As it happens, Susquehanna is salivating over single-stock 0dtes but Robinhood, less so:

In closed-door industry meetings, retail brokerages such as Robinhood Markets, Schwab, Tastytrade and Morgan Stanley’s E*Trade have advocated for a cautious approach, concerned they could face a customer backlash if investors’ options trades blow up, the people said. 

Other firms—including Susquehanna International Group, a huge options-market maker, and Nasdaq—have actively promoted bringing daily expirations to single-stock options, the people said. Both market makers and exchanges stand to benefit from the volumes that could come from further growth in the #0dte phenomenon.

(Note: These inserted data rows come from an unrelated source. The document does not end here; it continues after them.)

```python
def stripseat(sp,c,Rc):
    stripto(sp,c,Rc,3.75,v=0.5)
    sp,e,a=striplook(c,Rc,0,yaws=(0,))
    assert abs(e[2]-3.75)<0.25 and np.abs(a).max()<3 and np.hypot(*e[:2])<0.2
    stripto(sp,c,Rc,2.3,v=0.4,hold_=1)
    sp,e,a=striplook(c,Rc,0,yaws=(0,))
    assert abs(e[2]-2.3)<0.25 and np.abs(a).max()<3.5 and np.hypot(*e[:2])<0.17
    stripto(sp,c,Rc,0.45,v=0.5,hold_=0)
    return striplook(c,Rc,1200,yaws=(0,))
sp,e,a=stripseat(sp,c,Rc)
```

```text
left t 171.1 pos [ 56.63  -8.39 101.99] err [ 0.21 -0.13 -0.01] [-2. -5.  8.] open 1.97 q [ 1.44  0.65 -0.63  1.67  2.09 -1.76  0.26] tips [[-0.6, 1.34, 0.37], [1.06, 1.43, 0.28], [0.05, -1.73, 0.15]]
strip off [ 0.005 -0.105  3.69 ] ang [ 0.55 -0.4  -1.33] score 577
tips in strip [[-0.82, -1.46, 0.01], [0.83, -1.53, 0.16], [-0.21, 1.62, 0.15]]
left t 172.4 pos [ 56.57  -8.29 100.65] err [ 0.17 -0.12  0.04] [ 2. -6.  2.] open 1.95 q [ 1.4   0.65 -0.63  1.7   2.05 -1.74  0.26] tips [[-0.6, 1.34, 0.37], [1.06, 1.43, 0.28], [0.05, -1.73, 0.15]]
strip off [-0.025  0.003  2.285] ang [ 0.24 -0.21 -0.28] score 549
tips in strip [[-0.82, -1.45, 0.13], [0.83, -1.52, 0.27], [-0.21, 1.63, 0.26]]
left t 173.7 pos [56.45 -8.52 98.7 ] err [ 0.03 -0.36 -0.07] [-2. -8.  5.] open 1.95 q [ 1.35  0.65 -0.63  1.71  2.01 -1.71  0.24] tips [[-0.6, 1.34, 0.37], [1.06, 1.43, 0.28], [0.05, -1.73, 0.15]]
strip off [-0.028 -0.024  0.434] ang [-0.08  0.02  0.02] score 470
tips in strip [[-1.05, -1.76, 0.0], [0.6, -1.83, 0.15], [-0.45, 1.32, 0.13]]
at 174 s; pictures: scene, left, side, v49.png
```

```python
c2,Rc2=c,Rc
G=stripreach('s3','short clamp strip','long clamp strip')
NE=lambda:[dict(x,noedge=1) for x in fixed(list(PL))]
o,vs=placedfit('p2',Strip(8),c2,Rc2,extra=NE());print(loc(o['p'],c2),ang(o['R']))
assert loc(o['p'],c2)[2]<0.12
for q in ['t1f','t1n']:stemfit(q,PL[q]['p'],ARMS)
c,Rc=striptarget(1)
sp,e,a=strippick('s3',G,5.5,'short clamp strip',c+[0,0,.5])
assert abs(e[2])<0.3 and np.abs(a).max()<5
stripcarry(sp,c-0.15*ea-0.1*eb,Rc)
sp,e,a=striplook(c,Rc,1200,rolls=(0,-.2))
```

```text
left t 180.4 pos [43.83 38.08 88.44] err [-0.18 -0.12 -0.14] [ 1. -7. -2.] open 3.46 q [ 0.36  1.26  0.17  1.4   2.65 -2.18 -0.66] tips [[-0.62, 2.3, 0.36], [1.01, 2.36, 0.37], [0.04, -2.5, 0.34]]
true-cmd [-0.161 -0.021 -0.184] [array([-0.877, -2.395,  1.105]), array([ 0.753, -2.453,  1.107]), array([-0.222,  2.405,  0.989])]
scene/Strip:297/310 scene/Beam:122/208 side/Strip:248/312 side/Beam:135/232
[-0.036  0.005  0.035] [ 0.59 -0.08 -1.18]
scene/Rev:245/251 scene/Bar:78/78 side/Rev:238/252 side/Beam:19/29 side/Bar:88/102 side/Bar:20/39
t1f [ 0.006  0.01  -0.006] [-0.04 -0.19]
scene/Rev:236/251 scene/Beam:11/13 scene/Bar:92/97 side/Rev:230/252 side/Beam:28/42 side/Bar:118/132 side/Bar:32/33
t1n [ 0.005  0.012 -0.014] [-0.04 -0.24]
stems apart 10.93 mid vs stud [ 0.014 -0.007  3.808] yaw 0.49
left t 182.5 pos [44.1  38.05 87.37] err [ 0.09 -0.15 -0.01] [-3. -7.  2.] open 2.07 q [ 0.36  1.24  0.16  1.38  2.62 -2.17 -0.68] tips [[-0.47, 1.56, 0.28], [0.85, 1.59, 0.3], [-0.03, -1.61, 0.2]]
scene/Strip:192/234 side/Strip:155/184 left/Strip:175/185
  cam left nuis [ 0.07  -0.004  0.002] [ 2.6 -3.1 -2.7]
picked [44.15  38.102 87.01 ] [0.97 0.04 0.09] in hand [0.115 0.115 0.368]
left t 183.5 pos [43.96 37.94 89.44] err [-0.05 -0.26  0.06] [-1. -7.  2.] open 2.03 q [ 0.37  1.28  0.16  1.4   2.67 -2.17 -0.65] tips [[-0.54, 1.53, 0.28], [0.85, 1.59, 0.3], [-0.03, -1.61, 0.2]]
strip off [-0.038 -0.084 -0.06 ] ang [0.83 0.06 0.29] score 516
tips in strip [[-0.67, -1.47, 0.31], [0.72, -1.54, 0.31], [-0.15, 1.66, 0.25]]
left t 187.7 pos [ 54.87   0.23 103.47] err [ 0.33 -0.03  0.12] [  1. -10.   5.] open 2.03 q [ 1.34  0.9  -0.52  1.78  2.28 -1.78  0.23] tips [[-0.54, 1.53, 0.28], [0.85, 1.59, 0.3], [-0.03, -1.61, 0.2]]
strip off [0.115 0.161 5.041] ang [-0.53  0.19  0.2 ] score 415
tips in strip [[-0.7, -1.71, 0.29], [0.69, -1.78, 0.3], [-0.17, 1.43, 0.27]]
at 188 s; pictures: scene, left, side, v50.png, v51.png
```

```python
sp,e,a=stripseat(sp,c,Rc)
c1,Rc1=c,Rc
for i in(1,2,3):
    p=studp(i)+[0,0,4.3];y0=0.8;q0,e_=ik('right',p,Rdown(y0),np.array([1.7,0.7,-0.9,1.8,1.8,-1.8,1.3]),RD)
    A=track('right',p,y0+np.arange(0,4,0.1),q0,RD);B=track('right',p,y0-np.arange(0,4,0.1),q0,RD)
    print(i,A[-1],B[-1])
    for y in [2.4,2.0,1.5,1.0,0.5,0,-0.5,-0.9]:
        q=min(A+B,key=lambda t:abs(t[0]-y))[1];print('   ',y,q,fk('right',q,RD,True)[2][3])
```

The retail brokers basically make money if their customers are happy; the market makers basically make money by trading against them. There is an overlap in their interests, but it is not complete. If Robinhood gives its customers new ways to lose money faster, that’s probably bad for Robinhood in the long term, but it’s very good for whoever is on the other side of those trades.

Keurig

The basic theory of “everything is securities fraud” is this. A US public company does a bad thing, or a bad thing happens to it. When the bad thing becomes public, the stock drops. Shareholders sue, saying “we didn’t know about the bad thing, so we bought the stock, and then it dropped, so that was fraud.”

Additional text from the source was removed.